Governo suspende medicamento para 8 mil pacientes com leucemia

Medicamento de alto custo e vital para pacientes crônicos teve a distribuição suspensa no final de fevereiro, sem uma explicação plausível

Governo suspende medicamento para 8 mil pacientes com leucemia
Talvez os tecnocratas do Ministério da Saúde não saibam, mas quem tem câncer tem pressa (Foto: D. Meyer)

Cerca de 8 mil brasileiros que sofrem de leucemia mieloide crônica (LMC) vivem dias de preocupação desde que foi suspensa no final de fevereiro a entrega aos hemocentros em todo o país do quimioterápico mesilato de imatinibe. O medicamento – de alto custo – é vital para a manutenção da esperança e da qualidade de vida destes pacientes crônicos – a maioria deles já sem sua dose diária de quimioterapia.

A falta do fármaco afasta o paciente da fase crônica da doença – cuja expectativa de vida supera os dez anos – e o condena à fase aguda, com perspectiva de morrer em menos de doze meses. Até o momento, o Governo Federal não deu uma explicação plausível para o desabastecimento. A caixa do quimioterápico – com 30 comprimidos de 400 mg – tem um preço médio superior a R$ 10 mil por mês.

Mas o que está ruim ainda pode piorar. Numa espécie de pré-Reforma da Previdência, pacientes com câncer estão perdendo o auxílio-doença. Nos postos do INSS, os peritos – de forma subjetiva – avaliam se os doentes em tratamento possuem “capacidade laborativa”. Esta regra vale somente para os trabalhadores do regime geral da Previdência – a grande maioria dos brasileiros. Para militares e funcionários públicos federais – como os próprios peritos do INSS -, a regra é diferente e determina que eles sejam aposentados por invalidez, independentemente da capacidade de trabalho.

Essa diferenciação entre brasileiros comuns e brasileiros de elite ocorre no acesso aos medicamentos de alto custo. Por exemplo, o superseguro de saúde dos senadores e deputados federais, bancado com dinheiro público, garante a estes cidadãos poderosos e especiais o acesso sem dificuldade ou atraso a qualquer tratamento.
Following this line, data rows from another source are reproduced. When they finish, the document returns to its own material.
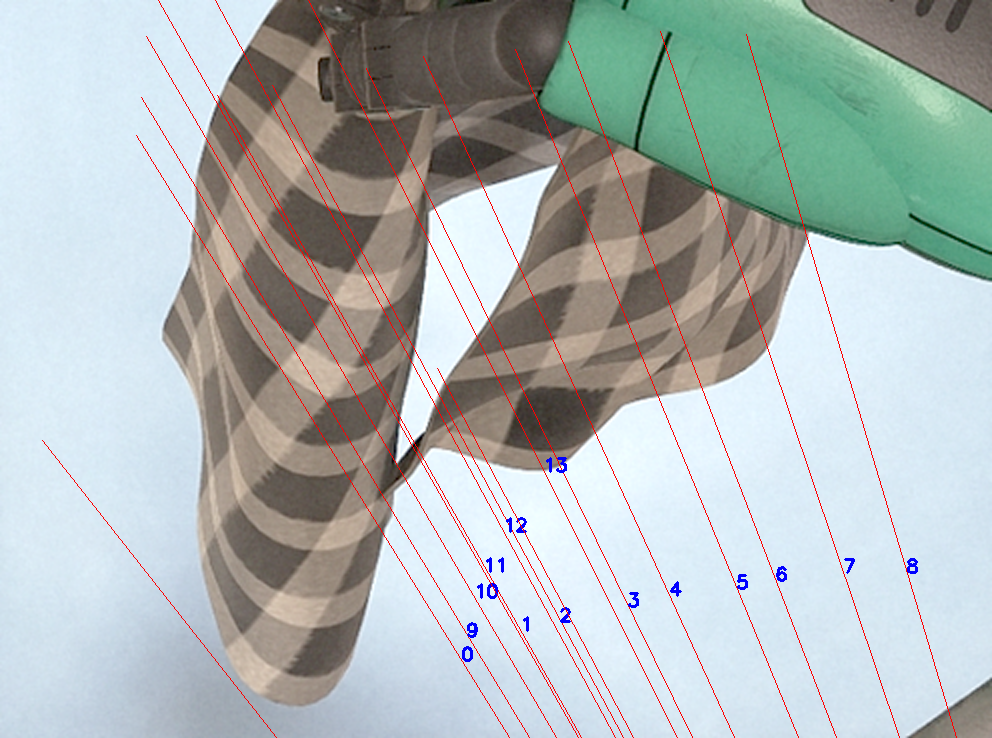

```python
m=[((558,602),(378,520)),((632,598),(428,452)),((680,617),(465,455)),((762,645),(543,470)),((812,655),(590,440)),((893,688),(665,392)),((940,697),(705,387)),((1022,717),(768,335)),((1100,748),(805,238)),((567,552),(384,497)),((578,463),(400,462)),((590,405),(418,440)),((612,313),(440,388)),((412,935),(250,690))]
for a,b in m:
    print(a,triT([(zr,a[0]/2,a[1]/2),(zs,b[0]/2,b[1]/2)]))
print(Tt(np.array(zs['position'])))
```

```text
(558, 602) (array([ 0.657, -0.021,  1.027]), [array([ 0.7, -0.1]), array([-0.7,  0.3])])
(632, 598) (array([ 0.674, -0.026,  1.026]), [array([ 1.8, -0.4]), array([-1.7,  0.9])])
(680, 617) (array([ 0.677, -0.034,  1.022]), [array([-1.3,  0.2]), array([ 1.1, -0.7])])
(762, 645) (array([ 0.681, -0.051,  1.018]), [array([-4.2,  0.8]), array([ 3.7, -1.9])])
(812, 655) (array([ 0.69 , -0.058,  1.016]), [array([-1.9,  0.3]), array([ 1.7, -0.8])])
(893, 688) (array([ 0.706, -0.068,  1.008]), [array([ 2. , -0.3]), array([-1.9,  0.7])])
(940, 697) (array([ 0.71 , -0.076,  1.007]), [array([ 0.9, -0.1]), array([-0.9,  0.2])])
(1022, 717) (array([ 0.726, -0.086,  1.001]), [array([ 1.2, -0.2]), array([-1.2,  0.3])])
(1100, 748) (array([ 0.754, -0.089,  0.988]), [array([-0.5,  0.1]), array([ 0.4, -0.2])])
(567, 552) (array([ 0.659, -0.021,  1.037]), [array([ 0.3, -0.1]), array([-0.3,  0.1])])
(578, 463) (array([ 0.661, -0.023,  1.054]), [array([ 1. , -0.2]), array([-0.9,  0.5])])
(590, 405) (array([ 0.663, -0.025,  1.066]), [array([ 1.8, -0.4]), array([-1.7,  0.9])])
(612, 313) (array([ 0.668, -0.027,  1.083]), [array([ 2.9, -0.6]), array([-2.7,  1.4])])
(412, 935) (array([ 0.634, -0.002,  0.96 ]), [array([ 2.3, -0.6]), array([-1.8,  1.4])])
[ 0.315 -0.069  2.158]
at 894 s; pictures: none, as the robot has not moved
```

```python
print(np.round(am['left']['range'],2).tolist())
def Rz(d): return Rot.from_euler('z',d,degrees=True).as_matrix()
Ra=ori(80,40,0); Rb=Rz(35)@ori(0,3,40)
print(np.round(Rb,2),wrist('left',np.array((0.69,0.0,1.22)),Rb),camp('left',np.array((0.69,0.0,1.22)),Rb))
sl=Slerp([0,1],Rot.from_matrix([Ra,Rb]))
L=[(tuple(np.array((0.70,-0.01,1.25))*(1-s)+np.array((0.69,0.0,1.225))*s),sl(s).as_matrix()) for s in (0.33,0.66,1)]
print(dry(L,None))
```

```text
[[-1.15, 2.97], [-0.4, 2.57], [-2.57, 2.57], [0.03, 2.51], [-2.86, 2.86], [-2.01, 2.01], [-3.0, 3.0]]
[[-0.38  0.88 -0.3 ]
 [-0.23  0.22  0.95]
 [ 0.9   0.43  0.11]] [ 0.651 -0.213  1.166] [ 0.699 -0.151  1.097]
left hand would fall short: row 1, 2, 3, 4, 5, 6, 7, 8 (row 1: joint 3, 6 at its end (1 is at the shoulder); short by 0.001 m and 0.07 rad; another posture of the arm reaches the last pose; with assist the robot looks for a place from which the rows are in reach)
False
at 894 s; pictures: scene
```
Muitos pacientes do SUS vivem situação dramática. É o caso de Maria, de 47 anos – personagem desta matéria. Ela preferiu este nome com medo de represália, tanto no INSS quanto no hemocentro onde é atendida. “De uma hora para outra, a vida se torna um pesadelo. Sofro constantemente de fadiga, diarreia, náuseas e dor muscular. O remédio que me mantém viva acabou, sem previsão de entrega. E não tenho espaço no mundo do trabalho. Estou desempregada e uma empresa não contrata quem trata do câncer”, lamenta.

Ministério da Saúde não tem pressa

Em nota oficial, a Associação Brasileira de Linfoma e Leucemia (Abrale) destaca a “situação calamitosa” e alerta para os riscos da falta do mesilato de imatinibe. “Enviamos um ofício para o departamento de Assistência Farmacêutica do Ministério da Saúde solicitando um posicionamento do órgão quanto à regularização do fornecimento do medicamento. Porém, até o momento, não obtivemos resposta”.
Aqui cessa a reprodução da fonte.